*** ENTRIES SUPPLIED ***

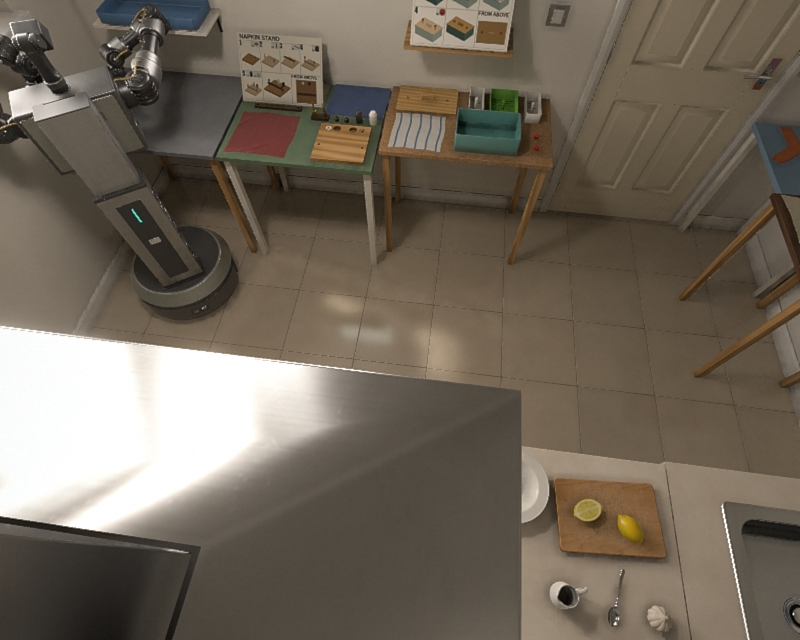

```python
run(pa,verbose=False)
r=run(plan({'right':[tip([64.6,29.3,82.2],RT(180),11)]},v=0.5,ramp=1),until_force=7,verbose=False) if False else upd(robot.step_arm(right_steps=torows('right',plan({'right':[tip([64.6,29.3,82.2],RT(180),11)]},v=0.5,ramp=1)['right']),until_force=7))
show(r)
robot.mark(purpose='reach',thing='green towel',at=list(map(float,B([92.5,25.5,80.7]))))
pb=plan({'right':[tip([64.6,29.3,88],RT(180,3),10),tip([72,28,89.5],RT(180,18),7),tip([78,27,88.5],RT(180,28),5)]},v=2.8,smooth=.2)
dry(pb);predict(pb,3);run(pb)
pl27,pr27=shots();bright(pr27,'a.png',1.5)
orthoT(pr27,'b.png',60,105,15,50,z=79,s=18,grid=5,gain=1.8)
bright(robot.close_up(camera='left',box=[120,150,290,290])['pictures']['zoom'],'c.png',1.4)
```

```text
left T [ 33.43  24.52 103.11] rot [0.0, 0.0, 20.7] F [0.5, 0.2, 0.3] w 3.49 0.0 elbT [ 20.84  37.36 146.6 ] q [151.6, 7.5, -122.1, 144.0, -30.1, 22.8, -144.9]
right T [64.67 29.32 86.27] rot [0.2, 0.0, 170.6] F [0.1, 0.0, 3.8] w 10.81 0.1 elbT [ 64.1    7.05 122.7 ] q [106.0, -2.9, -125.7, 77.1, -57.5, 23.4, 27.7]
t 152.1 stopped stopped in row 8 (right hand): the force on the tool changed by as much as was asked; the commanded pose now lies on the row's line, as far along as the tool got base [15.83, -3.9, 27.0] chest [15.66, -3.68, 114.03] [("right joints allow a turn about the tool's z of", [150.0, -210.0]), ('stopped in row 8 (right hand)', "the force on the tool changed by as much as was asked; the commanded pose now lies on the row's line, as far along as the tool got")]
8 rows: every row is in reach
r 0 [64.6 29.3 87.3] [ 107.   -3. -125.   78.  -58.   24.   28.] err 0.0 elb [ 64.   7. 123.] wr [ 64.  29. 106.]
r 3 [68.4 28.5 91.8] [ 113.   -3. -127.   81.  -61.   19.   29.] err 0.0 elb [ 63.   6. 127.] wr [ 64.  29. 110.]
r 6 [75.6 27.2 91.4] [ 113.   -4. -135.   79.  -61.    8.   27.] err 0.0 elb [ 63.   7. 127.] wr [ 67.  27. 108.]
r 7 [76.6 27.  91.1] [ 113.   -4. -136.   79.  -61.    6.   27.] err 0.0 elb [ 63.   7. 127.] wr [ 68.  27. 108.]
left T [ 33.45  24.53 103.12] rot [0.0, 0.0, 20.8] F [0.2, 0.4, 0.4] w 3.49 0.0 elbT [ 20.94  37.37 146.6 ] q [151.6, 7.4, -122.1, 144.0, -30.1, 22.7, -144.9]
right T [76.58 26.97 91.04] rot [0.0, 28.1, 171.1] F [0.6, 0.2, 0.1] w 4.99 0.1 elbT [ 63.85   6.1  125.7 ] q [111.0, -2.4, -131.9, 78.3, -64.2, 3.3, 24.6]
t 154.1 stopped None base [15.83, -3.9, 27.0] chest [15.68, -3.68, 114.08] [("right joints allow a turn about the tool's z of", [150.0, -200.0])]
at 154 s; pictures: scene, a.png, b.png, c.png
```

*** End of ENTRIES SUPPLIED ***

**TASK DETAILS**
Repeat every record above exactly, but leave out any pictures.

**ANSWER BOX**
```python
run(pa,verbose=False)
r=run(plan({'right':[tip([64.6,29.3,82.2],RT(180),11)]},v=0.5,ramp=1),until_force=7,verbose=False) if False else upd(robot.step_arm(right_steps=torows('right',plan({'right':[tip([64.6,29.3,82.2],RT(180),11)]},v=0.5,ramp=1)['right']),until_force=7))
show(r)
robot.mark(purpose='reach',thing='green towel',at=list(map(float,B([92.5,25.5,80.7]))))
pb=plan({'right':[tip([64.6,29.3,88],RT(180,3),10),tip([72,28,89.5],RT(180,18),7),tip([78,27,88.5],RT(180,28),5)]},v=2.8,smooth=.2)
dry(pb);predict(pb,3);run(pb)
pl27,pr27=shots();bright(pr27,'a.png',1.5)
orthoT(pr27,'b.png',60,105,15,50,z=79,s=18,grid=5,gain=1.8)
bright(robot.close_up(camera='left',box=[120,150,290,290])['pictures']['zoom'],'c.png',1.4)
```

```text
left T [ 33.43  24.52 103.11] rot [0.0, 0.0, 20.7] F [0.5, 0.2, 0.3] w 3.49 0.0 elbT [ 20.84  37.36 146.6 ] q [151.6, 7.5, -122.1, 144.0, -30.1, 22.8, -144.9]
right T [64.67 29.32 86.27] rot [0.2, 0.0, 170.6] F [0.1, 0.0, 3.8] w 10.81 0.1 elbT [ 64.1    7.05 122.7 ] q [106.0, -2.9, -125.7, 77.1, -57.5, 23.4, 27.7]
t 152.1 stopped stopped in row 8 (right hand): the force on the tool changed by as much as was asked; the commanded pose now lies on the row's line, as far along as the tool got base [15.83, -3.9, 27.0] chest [15.66, -3.68, 114.03] [("right joints allow a turn about the tool's z of", [150.0, -210.0]), ('stopped in row 8 (right hand)', "the force on the tool changed by as much as was asked; the commanded pose now lies on the row's line, as far along as the tool got")]
8 rows: every row is in reach
r 0 [64.6 29.3 87.3] [ 107.   -3. -125.   78.  -58.   24.   28.] err 0.0 elb [ 64.   7. 123.] wr [ 64.  29. 106.]
r 3 [68.4 28.5 91.8] [ 113.   -3. -127.   81.  -61.   19.   29.] err 0.0 elb [ 63.   6. 127.] wr [ 64.  29. 110.]
r 6 [75.6 27.2 91.4] [ 113.   -4. -135.   79.  -61.    8.   27.] err 0.0 elb [ 63.   7. 127.] wr [ 67.  27. 108.]
r 7 [76.6 27.  91.1] [ 113.   -4. -136.   79.  -61.    6.   27.] err 0.0 elb [ 63.   7. 127.] wr [ 68.  27. 108.]
left T [ 33.45  24.53 103.12] rot [0.0, 0.0, 20.8] F [0.2, 0.4, 0.4] w 3.49 0.0 elbT [ 20.94  37.37 146.6 ] q [151.6, 7.4, -122.1, 144.0, -30.1, 22.7, -144.9]
right T [76.58 26.97 91.04] rot [0.0, 28.1, 171.1] F [0.6, 0.2, 0.1] w 4.99 0.1 elbT [ 63.85   6.1  125.7 ] q [111.0, -2.4, -131.9, 78.3, -64.2, 3.3, 24.6]
t 154.1 stopped None base [15.83, -3.9, 27.0] chest [15.68, -3.68, 114.08] [("right joints allow a turn about the tool's z of", [150.0, -200.0])]
at 154 s; pictures: scene, a.png, b.png, c.png
```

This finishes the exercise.